The Slow & Graceful Decline of the Tobacco Leaf: Part 1
Paolo Renteria saved every telegram and letter he received in an old cedar cigar box. His wife Mabell urged him to dispose of the useless scraps. Burn them, throw them in the garbage, toss them in the water. What good could they do? Paolo insisted they may prove useful later on. There could be a small piece of information he would need to recall, or a name or a date. Plus, he liked to sort through them every now and again to recall the memories each message evoked. They were part of his history and his person, and they were hidden away in a cigar box out of sight where Mabell would never notice them, thank you very much.
This latest message was from Tampa and would certainly be something he would hold onto for a very long time. He locked himself in his dark study on the top floor of the mansion, with a glass of even darker rum beside him at the table, his legs crossed on the couch while he contemplated the impact of the message. He looked at the telegram for possibly the seventh or eighth time, he wasn't counting. The words informed him that his brother Armando was dead and that the Vasquez factory had burned to the ground.
A citywide cigar workers' strike that lasted for months ended with a fire that destroyed nearly half of Ybor City, the workers' enclave and home to hundreds of cigar factories. Armando and the Vasquez factory had apparently been casualties of the violence.
Paolo poured half the rum into his mouth, and tilted his head back to let the warm liquid sting the back of his throat as he swallowed. He lit a Vasquez and Company Don Florentino, his top buyer's signature label, and began to plan his next move.
Paolo had owned the tobacco and his brother Armando owned the cigar factories where their leaves were rolled into the world's best cigars. With Armando now dead, Paolo's biggest source of revenue had died along with him. Outside, the Renteria family tobacco farm stretched acres in every direction surrounding the stone mansion that had stood for almost a hundred years. The structure had been built by slave labor and maintained by Cubans and Spaniards to whom Renteria paid mere pesos, but it symbolized the family wealth that stretched from Cuba to Jacksonville, Florida. The decline of the tobacco leaf symbolized its undoing.

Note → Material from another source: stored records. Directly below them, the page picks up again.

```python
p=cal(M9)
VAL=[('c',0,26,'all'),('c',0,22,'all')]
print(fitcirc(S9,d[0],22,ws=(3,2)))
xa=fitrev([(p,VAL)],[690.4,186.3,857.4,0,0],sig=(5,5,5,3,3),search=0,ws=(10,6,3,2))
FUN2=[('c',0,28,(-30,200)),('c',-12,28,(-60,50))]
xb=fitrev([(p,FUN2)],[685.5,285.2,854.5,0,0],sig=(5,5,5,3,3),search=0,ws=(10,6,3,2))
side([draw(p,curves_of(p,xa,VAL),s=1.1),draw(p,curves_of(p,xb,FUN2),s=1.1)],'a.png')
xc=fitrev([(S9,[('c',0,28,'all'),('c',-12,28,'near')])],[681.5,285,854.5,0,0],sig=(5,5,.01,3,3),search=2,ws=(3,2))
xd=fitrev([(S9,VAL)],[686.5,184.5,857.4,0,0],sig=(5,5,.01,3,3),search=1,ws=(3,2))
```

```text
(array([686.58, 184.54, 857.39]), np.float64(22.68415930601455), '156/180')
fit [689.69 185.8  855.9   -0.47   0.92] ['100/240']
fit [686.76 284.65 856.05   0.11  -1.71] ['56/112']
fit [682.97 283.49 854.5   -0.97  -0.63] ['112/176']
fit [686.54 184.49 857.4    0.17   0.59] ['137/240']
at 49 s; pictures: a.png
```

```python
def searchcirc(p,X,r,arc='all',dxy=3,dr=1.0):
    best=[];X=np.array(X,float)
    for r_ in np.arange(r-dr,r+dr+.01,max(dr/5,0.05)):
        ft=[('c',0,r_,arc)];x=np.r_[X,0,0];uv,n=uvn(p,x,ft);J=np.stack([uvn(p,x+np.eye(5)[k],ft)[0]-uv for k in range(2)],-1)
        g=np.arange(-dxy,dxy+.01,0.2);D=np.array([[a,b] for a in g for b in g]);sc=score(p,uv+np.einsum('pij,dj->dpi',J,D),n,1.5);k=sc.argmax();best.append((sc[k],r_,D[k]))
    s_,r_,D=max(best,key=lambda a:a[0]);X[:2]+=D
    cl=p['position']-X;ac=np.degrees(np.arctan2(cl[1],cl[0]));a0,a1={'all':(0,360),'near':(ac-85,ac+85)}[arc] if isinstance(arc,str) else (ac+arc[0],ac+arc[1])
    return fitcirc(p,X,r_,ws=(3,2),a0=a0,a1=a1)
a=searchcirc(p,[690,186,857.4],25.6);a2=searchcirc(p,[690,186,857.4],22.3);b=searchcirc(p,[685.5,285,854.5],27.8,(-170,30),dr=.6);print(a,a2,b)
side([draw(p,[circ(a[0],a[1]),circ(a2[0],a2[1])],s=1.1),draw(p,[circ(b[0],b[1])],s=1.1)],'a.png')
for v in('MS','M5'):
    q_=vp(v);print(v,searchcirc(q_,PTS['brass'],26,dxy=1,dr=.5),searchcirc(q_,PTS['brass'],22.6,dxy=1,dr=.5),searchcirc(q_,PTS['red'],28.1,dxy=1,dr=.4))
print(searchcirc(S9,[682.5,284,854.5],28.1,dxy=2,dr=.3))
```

Paolo had no idea how his brother died, but his gut told him that the Vasquez factory fire was an act of revenge that evoked the Cuban bandit mantra of "the machete and the torch."
Paolo would find new buyers for his tobacco. The industry was strong and cigar manufacturers were always in search of quality raw material. The bigger loss was Armando and more importantly, his brother's vast revenue stream. Armando owned shares in several cigar factories and retail outlets but his chief source of income was Tampa's bolita, a weekly lottery played with fervor by the city's thousands of cigar makers. The game was not officially sanctioned. It was run by the underworld culture, a world of intimidation and secret payoffs to police who looked the other way. Paolo always worried his brother would get mixed up in the seedy practices of the illegal game, and had a feeling the game may have finally caught up to Armando.
Paolo placed the telegram in his cedar box along with a stack of old letters and telegrams: business correspondence, old love letters from Mabell, and the last letter his mother had written to him. He sipped his rum and puffed his Don Florentino. With Armando dead and the Vasquez factory burned to the ground, what was he to do now?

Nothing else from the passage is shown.